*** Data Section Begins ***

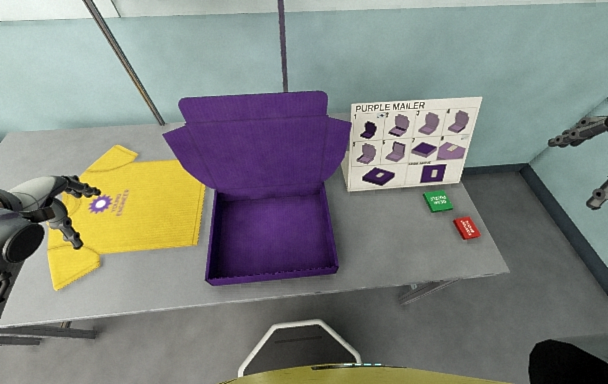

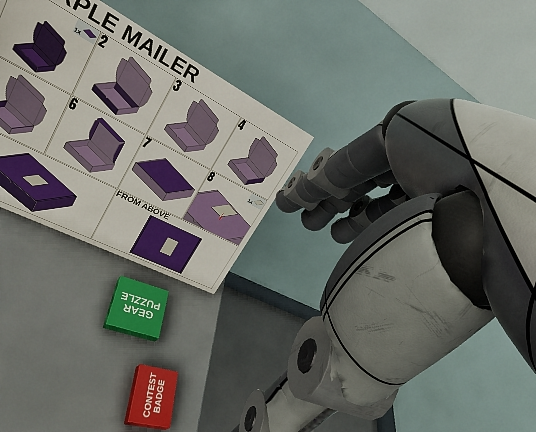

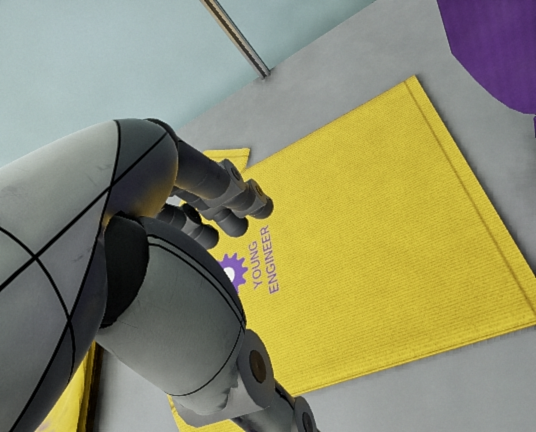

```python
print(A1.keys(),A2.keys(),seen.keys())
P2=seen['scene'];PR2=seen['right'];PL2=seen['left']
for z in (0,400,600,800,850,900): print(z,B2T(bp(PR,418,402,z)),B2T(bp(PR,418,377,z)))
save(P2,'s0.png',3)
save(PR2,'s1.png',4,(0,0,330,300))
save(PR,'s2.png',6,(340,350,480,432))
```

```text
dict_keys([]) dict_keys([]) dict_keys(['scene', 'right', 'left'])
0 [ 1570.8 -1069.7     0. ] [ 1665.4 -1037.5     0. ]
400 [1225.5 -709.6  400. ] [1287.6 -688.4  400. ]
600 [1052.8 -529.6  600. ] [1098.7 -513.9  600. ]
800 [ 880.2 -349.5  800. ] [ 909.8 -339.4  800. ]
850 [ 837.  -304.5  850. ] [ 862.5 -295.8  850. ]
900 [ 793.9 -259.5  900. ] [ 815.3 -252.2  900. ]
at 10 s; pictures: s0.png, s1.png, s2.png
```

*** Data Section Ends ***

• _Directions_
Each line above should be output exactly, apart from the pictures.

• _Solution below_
```python
print(A1.keys(),A2.keys(),seen.keys())
P2=seen['scene'];PR2=seen['right'];PL2=seen['left']
for z in (0,400,600,800,850,900): print(z,B2T(bp(PR,418,402,z)),B2T(bp(PR,418,377,z)))
save(P2,'s0.png',3)
save(PR2,'s1.png',4,(0,0,330,300))
save(PR,'s2.png',6,(340,350,480,432))
```

```text
dict_keys([]) dict_keys([]) dict_keys(['scene', 'right', 'left'])
0 [ 1570.8 -1069.7     0. ] [ 1665.4 -1037.5     0. ]
400 [1225.5 -709.6  400. ] [1287.6 -688.4  400. ]
600 [1052.8 -529.6  600. ] [1098.7 -513.9  600. ]
800 [ 880.2 -349.5  800. ] [ 909.8 -339.4  800. ]
850 [ 837.  -304.5  850. ] [ 862.5 -295.8  850. ]
900 [ 793.9 -259.5  900. ] [ 815.3 -252.2  900. ]
at 10 s; pictures: s0.png, s1.png, s2.png
```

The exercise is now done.